Hakim, 21 ans, habitant du 95, jongle entre son appli de livreur à vélo et celles de paris sportifs. « J’ai commencé à 15 ans avec de petites sommes. Mais tu t’aperçois vite que parier est un vrai taf, si tu veux gagner il faut le faire sérieusement, passer genre 2 heures par jour dessus. » Il voit les pubs des opérateurs comme un moyen « d’attraper les nouveaux parieurs » : « Moi j’ai de l’argent sur quatre sites, je vais là où les cotes sont les meilleures, mais si tu commences, tu vas aller vers l’appli qui t’inspire le plus confiance donc celle que t’as le plus vue à la télé ou ailleurs. » Randy, 22 ans, parie beaucoup pour gagner de l’argent et « donner plus de sensations » aux matchs qu’il regarde. Et évoque les pubs qui décorent son quartier à l’Île-Saint-Denis dans le 93 : « Je fais pas spécialement attention, mais ça rentre forcément dans ta tête. Et après il y a les réseaux sociaux, snapchat, où la majorité des pronostiqueurs travaillent avec les sites. » En effet, beaucoup de ces oracles sportifs vendent des pronostics avant de rediriger leurs jeunes clients vers les opérateurs. Ils empochent au passage une commission sur chaque dépôt d’argent.

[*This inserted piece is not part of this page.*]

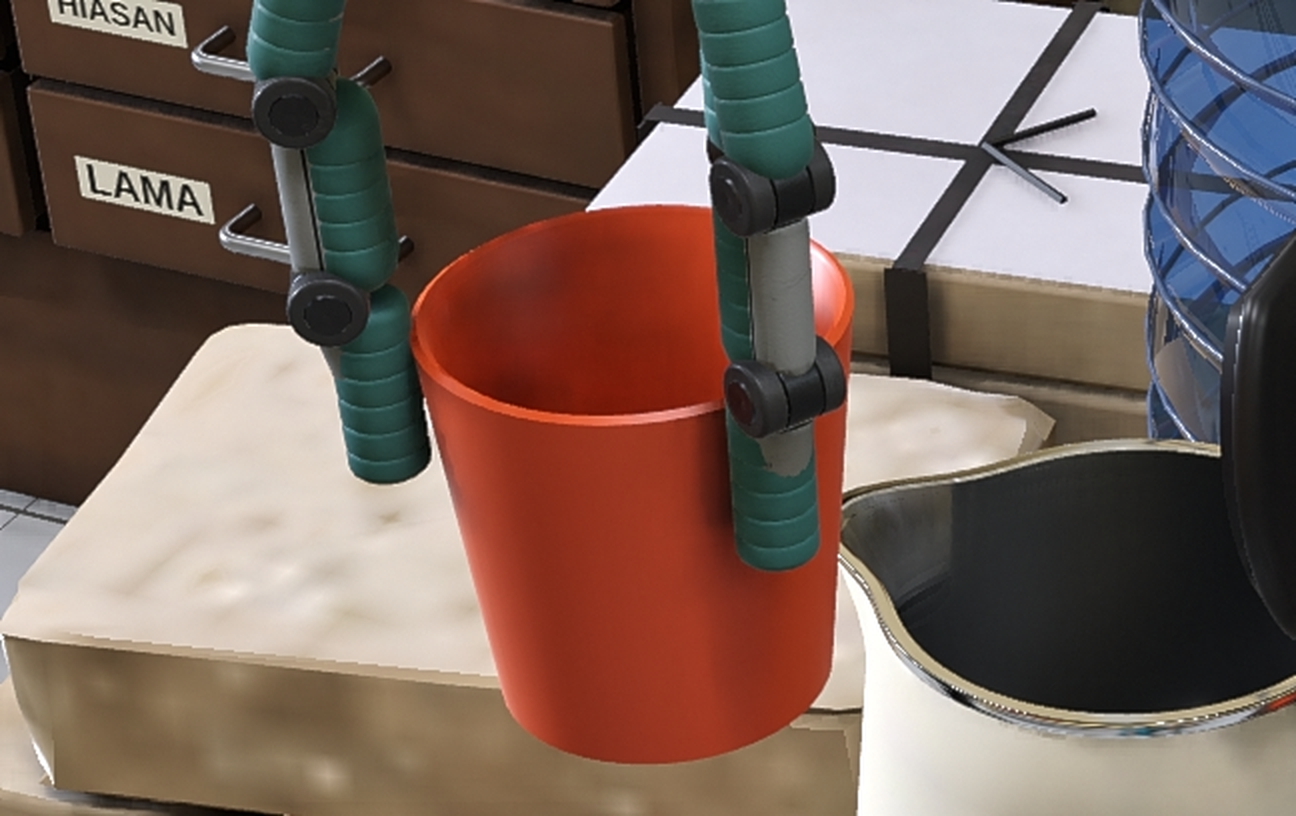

L’autorisation du jeu en ligne en 2010 et la fin du monopole de la Française des Jeux (FDJ) ont permis l’émergence d’une économie où les opérateurs se tirent la bourre. « On vient d’avoir les chiffres, ils sont spectaculaires, après la campagne on a acquis près de 200% de chiffre d’affaires en plus dans le secteur des paris sportifs, 70% de progression, ça montre que notre message a été compris », selon une source travaillant pour l’une des agences en charge de ces sites. Plus fort qu’un prono, il y a trois ans deux économistes Quentin Duroy et Jon D. Wisman avaient prévu dans une étude – Le monopole de l’État français sur les jeux d’argent : de l’art d’extorquer des fonds aux plus démunis – l’arrivée de ce type de pubs. « On peut facilement imaginer des campagnes publicitaires omniprésentes utilisant des approches marketing encore plus agressives que celles de la FDJ et cherchant constamment à accroître le nombre de produits et d’occasion de jeux (augmentant ainsi le taux d’addiction et visant les populations les plus vulnérables tels que les jeunes et les pauvres) ainsi qu’un plus grand risque de criminalisation », expliquaient-ils.

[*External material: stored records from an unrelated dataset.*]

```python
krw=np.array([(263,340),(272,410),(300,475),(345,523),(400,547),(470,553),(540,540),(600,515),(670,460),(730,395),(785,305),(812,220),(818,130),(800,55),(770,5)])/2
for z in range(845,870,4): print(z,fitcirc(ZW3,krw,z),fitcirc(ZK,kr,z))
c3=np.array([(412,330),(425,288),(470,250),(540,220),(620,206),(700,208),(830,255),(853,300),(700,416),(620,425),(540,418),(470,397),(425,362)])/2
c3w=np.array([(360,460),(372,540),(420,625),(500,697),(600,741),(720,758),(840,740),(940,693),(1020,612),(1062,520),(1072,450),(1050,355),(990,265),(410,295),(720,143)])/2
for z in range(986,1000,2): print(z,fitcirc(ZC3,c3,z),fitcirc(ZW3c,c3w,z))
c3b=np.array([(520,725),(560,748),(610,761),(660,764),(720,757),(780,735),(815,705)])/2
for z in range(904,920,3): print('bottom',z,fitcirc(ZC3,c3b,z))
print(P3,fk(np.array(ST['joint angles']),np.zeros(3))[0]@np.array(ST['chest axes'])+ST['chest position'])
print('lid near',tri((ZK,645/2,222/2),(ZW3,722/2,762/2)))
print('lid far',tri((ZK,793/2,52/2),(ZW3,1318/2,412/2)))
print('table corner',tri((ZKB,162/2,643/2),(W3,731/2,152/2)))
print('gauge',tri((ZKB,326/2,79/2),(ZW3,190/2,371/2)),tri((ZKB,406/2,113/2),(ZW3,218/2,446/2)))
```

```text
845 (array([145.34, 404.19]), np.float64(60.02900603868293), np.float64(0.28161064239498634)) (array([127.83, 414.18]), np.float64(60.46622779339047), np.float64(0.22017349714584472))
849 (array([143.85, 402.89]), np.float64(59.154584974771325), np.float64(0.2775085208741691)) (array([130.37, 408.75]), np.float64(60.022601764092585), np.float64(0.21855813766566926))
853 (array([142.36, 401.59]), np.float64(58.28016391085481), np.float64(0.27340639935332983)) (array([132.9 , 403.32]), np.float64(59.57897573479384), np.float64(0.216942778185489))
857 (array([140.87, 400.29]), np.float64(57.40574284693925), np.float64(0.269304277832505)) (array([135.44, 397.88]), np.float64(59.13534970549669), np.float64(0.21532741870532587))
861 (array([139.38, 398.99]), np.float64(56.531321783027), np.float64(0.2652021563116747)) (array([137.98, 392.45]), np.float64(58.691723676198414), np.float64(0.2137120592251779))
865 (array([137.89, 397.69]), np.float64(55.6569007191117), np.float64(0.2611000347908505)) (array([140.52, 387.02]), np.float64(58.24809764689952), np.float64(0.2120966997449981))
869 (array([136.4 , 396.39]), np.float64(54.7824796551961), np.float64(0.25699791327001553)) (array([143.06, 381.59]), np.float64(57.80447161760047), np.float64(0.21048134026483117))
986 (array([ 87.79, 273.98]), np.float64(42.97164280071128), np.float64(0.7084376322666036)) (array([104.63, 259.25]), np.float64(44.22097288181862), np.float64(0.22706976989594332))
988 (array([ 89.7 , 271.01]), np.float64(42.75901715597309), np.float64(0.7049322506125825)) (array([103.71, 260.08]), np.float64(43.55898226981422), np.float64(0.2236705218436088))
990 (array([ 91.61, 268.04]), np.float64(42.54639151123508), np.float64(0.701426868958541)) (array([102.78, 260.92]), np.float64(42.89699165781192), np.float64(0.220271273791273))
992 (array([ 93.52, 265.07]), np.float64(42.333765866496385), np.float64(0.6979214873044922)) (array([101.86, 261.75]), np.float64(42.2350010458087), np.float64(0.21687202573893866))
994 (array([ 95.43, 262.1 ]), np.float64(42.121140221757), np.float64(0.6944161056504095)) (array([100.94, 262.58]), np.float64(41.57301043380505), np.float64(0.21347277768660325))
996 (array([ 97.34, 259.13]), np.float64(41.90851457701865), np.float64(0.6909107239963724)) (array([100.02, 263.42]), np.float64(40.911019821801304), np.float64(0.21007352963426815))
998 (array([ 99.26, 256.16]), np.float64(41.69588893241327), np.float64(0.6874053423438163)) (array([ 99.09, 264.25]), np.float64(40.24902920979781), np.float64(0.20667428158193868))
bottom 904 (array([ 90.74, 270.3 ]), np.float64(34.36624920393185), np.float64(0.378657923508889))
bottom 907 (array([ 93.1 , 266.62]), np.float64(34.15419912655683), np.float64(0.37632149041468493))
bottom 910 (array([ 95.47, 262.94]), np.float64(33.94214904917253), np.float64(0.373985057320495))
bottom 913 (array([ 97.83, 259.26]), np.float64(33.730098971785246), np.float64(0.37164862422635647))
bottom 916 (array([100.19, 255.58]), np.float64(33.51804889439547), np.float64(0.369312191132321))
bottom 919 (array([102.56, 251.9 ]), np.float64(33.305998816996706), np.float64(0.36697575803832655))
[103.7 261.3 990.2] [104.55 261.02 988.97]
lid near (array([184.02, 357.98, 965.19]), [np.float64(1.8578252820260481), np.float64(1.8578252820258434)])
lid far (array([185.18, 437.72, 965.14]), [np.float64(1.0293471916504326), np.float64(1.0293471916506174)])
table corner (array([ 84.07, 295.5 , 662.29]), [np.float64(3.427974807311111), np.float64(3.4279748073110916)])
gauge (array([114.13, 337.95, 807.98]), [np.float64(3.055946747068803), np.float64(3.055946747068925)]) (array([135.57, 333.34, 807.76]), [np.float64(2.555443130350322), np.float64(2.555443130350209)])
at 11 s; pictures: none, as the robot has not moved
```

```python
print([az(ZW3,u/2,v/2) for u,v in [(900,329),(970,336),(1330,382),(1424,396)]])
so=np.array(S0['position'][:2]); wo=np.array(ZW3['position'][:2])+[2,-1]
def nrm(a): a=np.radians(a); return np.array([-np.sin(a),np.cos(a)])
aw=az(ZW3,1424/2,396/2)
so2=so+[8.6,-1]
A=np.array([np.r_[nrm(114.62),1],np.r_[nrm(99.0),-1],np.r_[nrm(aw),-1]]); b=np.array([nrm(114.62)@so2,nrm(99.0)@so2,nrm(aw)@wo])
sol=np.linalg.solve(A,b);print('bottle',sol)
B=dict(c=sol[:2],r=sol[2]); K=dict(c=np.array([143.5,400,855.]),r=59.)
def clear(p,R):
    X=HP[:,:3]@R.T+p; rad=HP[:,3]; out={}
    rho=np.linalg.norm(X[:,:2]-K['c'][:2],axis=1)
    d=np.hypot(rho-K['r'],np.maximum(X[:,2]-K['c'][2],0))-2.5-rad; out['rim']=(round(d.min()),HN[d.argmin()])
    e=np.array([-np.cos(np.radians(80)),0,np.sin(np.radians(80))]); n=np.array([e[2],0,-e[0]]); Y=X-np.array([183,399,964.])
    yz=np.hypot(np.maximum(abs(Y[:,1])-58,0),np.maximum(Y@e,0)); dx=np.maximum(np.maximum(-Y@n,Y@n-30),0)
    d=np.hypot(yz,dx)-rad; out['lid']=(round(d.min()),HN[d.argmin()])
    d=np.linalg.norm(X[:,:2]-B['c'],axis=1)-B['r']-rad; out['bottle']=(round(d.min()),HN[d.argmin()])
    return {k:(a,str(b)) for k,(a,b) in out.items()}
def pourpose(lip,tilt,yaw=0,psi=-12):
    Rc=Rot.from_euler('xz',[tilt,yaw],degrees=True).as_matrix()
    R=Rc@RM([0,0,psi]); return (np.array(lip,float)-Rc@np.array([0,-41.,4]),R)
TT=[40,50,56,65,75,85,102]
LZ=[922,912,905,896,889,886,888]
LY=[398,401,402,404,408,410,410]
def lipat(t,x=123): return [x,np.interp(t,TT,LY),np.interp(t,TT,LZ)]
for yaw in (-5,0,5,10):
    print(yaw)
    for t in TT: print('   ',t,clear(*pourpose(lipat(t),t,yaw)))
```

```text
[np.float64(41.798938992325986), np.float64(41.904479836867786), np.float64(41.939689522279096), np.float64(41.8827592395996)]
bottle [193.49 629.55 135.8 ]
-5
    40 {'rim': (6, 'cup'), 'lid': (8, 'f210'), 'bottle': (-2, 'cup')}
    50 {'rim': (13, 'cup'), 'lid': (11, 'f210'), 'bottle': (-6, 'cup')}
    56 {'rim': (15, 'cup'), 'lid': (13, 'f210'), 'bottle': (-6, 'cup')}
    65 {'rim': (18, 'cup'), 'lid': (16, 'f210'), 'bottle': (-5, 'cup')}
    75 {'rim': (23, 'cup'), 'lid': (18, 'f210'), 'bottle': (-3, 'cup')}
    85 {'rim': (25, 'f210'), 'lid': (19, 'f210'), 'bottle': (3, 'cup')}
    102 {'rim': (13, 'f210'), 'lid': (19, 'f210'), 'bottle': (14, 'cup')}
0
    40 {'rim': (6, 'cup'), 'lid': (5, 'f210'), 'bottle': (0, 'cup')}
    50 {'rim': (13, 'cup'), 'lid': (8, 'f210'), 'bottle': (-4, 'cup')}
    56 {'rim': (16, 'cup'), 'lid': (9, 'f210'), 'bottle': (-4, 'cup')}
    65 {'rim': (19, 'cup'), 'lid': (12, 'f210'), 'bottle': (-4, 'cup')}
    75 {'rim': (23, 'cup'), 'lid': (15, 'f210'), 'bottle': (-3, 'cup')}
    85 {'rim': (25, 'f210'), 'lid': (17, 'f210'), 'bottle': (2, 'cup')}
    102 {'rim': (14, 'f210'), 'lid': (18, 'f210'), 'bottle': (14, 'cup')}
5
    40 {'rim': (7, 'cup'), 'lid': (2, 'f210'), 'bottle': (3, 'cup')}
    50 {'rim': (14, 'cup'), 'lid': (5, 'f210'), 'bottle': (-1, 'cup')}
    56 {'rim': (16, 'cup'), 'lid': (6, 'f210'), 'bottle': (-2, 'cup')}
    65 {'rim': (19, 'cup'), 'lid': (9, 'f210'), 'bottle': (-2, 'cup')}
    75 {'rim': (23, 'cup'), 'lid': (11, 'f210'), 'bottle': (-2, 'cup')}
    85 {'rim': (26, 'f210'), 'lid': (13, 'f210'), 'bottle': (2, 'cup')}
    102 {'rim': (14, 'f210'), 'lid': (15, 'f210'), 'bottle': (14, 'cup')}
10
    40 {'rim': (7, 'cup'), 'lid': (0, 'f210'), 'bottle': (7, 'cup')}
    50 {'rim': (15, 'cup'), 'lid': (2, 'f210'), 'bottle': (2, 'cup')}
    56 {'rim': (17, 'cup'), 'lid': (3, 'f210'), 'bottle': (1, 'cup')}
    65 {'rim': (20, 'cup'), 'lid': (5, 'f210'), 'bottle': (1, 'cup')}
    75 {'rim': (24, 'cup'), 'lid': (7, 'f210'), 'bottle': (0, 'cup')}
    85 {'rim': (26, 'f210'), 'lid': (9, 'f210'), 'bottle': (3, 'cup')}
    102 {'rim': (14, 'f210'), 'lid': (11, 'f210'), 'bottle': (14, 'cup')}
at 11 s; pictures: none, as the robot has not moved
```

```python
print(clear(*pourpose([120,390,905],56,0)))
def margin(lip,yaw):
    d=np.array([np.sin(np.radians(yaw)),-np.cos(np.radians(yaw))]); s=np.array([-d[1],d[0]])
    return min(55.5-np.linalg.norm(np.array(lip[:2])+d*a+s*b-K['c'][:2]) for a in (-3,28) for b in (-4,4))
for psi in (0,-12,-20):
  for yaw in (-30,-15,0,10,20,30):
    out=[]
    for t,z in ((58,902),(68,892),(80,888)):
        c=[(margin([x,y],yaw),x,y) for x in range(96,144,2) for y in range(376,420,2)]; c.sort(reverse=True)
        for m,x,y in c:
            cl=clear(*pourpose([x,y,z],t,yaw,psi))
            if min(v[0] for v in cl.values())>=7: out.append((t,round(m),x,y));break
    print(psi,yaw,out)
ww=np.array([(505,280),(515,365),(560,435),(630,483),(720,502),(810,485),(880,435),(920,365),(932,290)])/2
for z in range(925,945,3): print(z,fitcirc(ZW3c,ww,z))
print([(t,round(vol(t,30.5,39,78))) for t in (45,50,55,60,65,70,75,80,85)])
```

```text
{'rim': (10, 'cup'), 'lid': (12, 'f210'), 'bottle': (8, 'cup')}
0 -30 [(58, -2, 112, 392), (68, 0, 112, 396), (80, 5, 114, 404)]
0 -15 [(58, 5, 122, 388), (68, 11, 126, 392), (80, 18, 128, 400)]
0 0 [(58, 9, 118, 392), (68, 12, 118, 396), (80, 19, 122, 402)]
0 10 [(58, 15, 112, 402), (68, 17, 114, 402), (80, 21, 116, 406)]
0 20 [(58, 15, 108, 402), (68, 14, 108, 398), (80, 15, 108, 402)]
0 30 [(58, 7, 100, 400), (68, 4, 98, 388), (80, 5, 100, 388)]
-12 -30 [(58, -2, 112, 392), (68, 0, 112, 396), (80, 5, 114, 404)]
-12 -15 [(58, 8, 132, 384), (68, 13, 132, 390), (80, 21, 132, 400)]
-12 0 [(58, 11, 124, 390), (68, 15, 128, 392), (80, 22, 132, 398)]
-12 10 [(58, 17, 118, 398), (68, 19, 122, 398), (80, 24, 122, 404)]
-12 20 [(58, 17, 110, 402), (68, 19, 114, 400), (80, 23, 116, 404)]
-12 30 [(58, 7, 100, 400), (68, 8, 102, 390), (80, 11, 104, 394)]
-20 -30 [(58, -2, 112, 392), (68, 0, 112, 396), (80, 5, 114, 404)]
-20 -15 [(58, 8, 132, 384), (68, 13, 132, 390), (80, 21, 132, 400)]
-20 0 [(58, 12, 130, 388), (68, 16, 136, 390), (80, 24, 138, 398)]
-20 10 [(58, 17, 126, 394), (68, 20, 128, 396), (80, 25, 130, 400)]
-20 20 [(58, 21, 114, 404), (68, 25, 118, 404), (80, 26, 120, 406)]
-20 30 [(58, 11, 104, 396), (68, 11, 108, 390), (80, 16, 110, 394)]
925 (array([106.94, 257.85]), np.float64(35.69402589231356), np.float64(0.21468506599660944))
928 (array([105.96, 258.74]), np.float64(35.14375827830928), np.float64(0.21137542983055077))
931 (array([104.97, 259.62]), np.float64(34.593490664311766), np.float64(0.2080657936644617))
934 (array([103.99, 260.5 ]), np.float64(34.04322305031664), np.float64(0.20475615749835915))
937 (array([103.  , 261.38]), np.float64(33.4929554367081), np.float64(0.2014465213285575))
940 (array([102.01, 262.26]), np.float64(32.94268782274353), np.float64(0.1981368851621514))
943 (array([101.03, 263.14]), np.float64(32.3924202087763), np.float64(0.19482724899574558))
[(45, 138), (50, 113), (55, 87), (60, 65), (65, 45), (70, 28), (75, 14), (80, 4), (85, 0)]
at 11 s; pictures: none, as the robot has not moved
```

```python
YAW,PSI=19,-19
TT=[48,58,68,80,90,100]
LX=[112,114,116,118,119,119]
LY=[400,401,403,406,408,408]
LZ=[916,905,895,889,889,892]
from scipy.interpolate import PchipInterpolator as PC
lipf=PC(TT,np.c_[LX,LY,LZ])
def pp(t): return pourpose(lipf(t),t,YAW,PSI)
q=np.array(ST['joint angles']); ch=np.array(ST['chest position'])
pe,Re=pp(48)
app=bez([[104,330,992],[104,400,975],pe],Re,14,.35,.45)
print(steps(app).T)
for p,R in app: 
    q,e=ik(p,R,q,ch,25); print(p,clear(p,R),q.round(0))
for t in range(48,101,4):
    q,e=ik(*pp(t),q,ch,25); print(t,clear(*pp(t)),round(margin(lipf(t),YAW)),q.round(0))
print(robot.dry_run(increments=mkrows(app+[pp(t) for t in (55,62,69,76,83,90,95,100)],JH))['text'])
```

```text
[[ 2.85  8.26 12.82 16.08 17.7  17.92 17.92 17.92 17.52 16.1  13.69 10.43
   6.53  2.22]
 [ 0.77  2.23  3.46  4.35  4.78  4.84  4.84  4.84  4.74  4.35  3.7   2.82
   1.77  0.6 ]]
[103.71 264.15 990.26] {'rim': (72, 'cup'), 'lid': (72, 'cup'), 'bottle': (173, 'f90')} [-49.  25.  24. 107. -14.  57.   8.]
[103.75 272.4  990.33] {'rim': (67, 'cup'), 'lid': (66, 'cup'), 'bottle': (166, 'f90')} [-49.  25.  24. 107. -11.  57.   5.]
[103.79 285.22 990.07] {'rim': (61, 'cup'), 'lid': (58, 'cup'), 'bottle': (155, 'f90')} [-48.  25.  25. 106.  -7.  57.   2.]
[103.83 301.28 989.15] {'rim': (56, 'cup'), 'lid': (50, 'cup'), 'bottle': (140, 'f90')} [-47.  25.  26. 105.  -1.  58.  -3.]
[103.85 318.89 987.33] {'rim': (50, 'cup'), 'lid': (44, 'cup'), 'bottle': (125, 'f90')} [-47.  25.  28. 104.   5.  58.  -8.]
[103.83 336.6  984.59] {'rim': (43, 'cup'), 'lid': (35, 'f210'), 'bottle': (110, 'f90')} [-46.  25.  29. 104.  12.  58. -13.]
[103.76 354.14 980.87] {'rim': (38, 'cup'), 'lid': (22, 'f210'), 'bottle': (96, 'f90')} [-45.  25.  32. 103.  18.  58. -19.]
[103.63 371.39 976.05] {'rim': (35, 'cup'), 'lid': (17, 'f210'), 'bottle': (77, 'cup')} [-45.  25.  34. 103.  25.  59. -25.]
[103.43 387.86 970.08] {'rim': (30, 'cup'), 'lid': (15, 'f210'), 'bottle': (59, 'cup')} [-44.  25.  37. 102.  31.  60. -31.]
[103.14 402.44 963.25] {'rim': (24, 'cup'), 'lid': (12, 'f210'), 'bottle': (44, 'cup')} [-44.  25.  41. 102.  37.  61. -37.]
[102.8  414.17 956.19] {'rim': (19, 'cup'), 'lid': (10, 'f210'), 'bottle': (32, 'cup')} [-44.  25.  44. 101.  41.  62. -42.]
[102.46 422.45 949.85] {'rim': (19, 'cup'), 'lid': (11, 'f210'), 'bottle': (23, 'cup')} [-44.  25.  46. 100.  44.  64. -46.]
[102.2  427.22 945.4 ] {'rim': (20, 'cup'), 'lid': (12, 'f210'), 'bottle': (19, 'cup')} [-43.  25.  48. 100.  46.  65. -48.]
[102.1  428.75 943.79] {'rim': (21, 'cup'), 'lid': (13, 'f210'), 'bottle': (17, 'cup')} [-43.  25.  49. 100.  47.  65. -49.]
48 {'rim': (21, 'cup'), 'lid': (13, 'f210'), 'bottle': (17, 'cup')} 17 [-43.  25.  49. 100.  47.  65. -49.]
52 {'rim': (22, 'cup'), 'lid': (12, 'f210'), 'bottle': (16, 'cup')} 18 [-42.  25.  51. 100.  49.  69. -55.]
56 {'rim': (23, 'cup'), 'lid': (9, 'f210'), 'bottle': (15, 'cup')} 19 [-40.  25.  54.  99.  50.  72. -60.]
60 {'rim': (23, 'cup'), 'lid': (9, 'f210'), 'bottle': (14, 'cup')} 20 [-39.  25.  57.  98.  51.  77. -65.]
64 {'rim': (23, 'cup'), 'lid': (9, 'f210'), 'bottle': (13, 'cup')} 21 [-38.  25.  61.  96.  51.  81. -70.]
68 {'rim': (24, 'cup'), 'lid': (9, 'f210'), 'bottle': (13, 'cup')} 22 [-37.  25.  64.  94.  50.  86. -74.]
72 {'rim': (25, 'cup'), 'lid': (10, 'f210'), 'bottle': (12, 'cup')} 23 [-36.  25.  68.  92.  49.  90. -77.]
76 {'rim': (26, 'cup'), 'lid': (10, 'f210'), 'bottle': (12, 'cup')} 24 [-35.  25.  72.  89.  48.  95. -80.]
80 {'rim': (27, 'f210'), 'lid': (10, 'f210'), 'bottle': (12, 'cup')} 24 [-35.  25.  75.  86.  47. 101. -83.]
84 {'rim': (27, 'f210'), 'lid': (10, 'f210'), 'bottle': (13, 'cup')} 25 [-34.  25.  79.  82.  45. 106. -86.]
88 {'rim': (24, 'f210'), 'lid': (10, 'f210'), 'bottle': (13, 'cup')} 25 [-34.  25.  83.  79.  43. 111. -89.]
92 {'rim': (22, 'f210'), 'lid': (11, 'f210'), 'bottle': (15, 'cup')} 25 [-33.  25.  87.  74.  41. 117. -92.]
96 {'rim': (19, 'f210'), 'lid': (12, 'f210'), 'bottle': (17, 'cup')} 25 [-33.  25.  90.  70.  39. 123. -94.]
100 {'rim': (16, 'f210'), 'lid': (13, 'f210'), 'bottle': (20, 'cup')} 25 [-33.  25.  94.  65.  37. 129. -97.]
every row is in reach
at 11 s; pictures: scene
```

« J’avais un grand-père ouvrier qui m’emmenait aux courses hippiques, il était passionné par ça, et, là-bas, la clientèle était ultra populaire, se souvient Jean-Christophe Desprès, président de Sopi, agence de marketing ethnique. Il y a un déterminant social qui fait que les jeux d’argent visent les pauvres. Aujourd’hui avec le online, le market c’est presque devenu scientifique, donc ces entreprises-là ciblent les jeunes pauvres. Même si on France on n’a pas de stats ethniques, on sait où ils habitent. Et à partir de ces statistiques tu adaptes ton marketing, et les créatifs font le reste. » L’Observatoire des inégalités nous apprenait cet automne que le milieu socioéconomique n’est pas un déterminant majeur dans le fait de jouer, mais que les parieurs réguliers, tous jeux d’argent confondus, sont ceux aux revenus les plus modestes. Attirés notamment par l’immédiateté du gain, valeur exaltée dans les campagnes publicitaires. Le pari sportif a ses spécificités.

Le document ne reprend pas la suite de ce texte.